Differences

“Number twenty-three. Manhattan and Boulevardier. Thirty seconds,” said the guy who was running that night’s game of Differences.

Bars have always hosted dart leagues, trivia nights, poetry slams, and other events to get people in on a slow night. But this bar hosted a game called Viva La Différence on Mondays at eight. Everybody just called it Differences. You got a sheet of paper with twenty-five lines on it to answer what the difference was between two words that were barked out. You had thirty seconds between the words, and a minute at the end to finalize your answers.

The prizes were small—often just a round or two at the bar, but the payout could go all the way up to a pair of movie tickets. You would think that there’s no possible way that a game which took about a half hour or so to play would draw in people, and keep them in the bar afterwards.

But you would think wrong.

Put this game in a bar on McDougal in the Village, and word nerds from all corners of Manhattan fill it up fast. These people have gigantic (some of them would say Brobdingnagian) vocabularies, and need to prove it. After the game was over, they stuck around for hours to argue etymology, origins, and derivations of the words that were used in that night’s game.

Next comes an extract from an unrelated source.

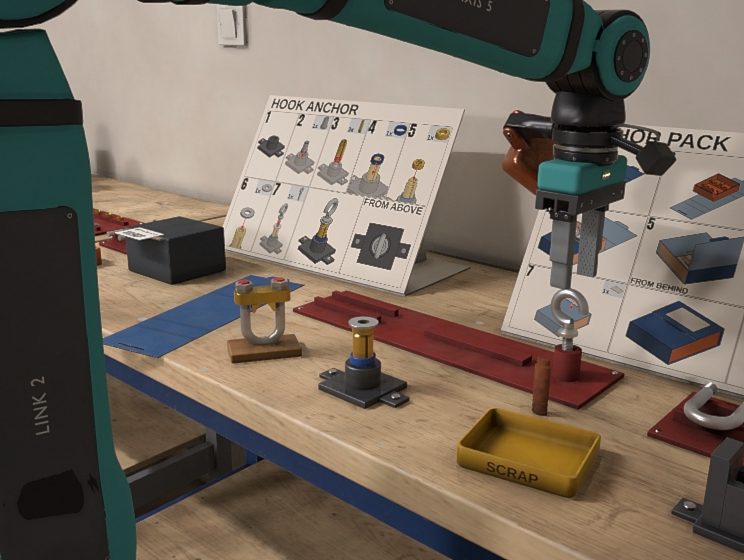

“A Boulevardier has Campari in it, along with the whiskey and sweet vermouth. Put it down,” Janice told me.

I dutifully wrote down the answer on the sheet.

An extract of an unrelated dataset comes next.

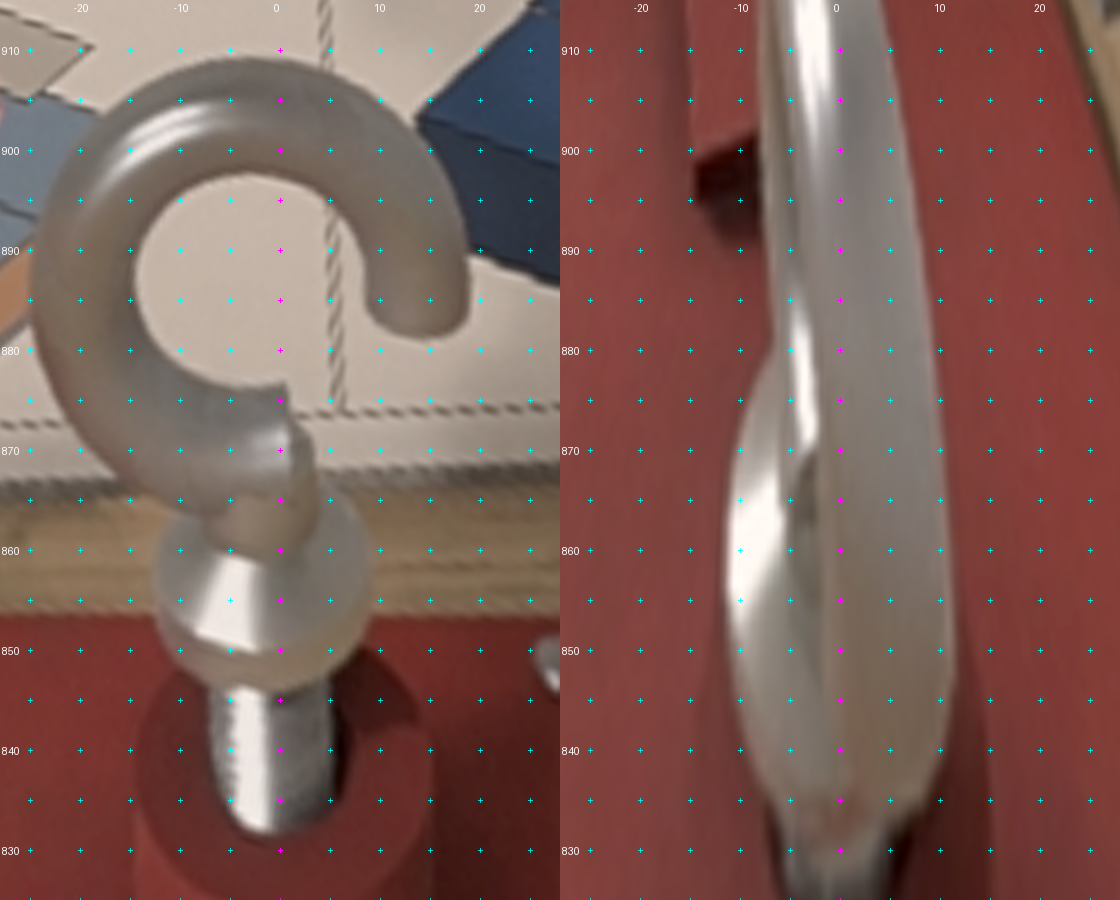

“I still think you’re wrong on number three,” I whispered to her so no one else could hear. “A cuspidor is a type of spittoon, not the other way around.”

“It’s right.”

“Number twenty-four,” the emcee called out. “Midwife and doula. Thirty seconds.”

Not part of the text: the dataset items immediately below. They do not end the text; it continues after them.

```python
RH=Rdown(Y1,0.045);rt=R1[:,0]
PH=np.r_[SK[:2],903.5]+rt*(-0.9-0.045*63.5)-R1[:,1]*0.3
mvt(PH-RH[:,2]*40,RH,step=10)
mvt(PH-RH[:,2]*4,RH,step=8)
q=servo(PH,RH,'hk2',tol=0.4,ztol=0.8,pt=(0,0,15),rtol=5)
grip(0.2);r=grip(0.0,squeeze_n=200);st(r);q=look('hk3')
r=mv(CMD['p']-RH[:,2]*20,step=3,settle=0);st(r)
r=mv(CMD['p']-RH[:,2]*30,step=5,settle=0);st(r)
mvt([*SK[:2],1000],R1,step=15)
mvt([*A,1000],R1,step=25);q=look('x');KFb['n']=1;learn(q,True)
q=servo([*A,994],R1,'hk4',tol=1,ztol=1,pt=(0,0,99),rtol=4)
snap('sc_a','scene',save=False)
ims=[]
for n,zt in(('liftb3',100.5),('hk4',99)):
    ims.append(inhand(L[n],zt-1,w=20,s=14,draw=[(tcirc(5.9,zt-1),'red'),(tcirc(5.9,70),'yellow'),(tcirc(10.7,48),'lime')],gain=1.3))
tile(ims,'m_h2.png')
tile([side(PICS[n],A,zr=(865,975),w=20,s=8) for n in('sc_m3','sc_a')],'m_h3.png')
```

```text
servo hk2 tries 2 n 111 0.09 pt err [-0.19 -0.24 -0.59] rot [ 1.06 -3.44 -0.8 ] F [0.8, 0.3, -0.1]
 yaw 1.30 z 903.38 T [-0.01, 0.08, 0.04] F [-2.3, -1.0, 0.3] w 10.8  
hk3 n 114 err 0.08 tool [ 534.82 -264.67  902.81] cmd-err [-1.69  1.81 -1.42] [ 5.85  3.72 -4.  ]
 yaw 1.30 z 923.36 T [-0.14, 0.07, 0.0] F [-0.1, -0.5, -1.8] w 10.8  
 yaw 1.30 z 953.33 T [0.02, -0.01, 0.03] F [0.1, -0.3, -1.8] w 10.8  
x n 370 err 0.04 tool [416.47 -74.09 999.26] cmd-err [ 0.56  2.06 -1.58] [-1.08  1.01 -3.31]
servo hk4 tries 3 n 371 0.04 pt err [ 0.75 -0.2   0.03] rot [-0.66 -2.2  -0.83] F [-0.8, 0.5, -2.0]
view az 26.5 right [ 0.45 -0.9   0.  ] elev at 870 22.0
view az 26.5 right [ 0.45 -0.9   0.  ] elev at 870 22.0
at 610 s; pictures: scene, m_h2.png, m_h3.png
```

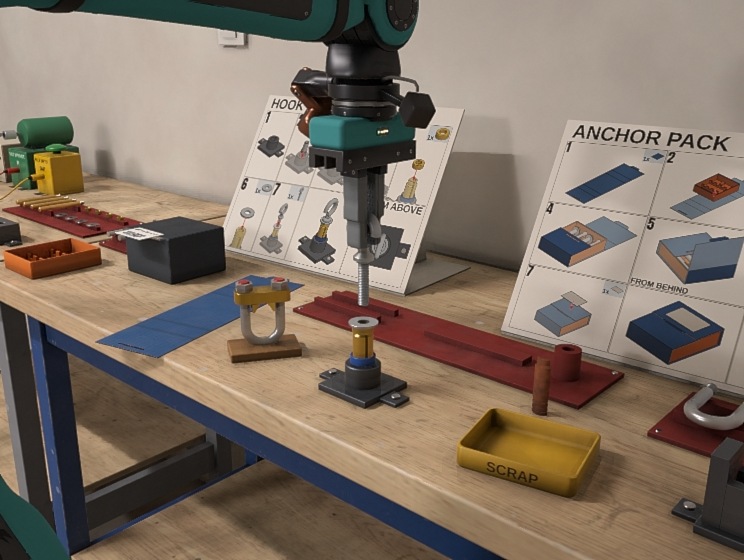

“I know this one,” I said. “A midwife is medically trained, a doula provides non-medical support and doesn’t deliver the baby.”

“Yep, write it down.”

Janice and I were set up by some mutual friends. We hit it off, and got exclusive in less than two weeks. She was getting her PhD in Linguistics at NYU while working for Harper & Row translating books, and I was doing my thing downtown. This was our fifth time at Differences but we never managed to crack the top five, much to her chagrin.

“Number twenty-five. Graveyard and cemetery.”

Groans came from every player, and mumbles abounded that the last set of words should at least provide some challenge.

— | —

“I’m sorry about the cuspidor answer,” Janice said to me outside the bar. It was the third time she apologized to me.

“We won. You should be excited. What’s to be sorry about? We got twenty-four out of twenty-five.”

“But we could have had a perfect score. And,” she emphasized by holding up her index finger, “more importantly, you’re never going to let me forget that you were right, and I was wrong.” She turned her hand toward me and pointed to my jacket pocket. “I saw you keep the answer sheet. You’re going to show our friends.”

She was right.

“I got an idea on how to make it up to you,” she said as she slipped her left hand into my right and tugged me down McDougal.

“It’s not necessary. We won the big prize—coupons for two hot dogs and two fruit drinks at Gray’s Papaya.” I took the vouchers out of my back pocket and fanned them for effect. “These babies must be worth six bucks.”

But Janice was determined to make it up to me, and laid out a plan.

“First, we’ll go to your place for a quickie. Then you can pack a bag for work tomorrow, and come back home with me for the night. Sound like an idea?”

“Will this quickie involve any manual or oral stimulation?”

She tried really hard to suppress a smile. “You do realize that I can always change my mind.”

I held up my arm. “Taxi!”

— | —

We had our own Gift of the Magi that Christmas. I bought Janice an antique delft spittoon, and she got me a hand-hammered copper cuspidor with a stamp that reads Grands Magasins Du Louvre, Paris.

Come April, they’ll be sitting on our mantel for thirty-five years, bookending that night’s framed scorecard, and our unused coupons.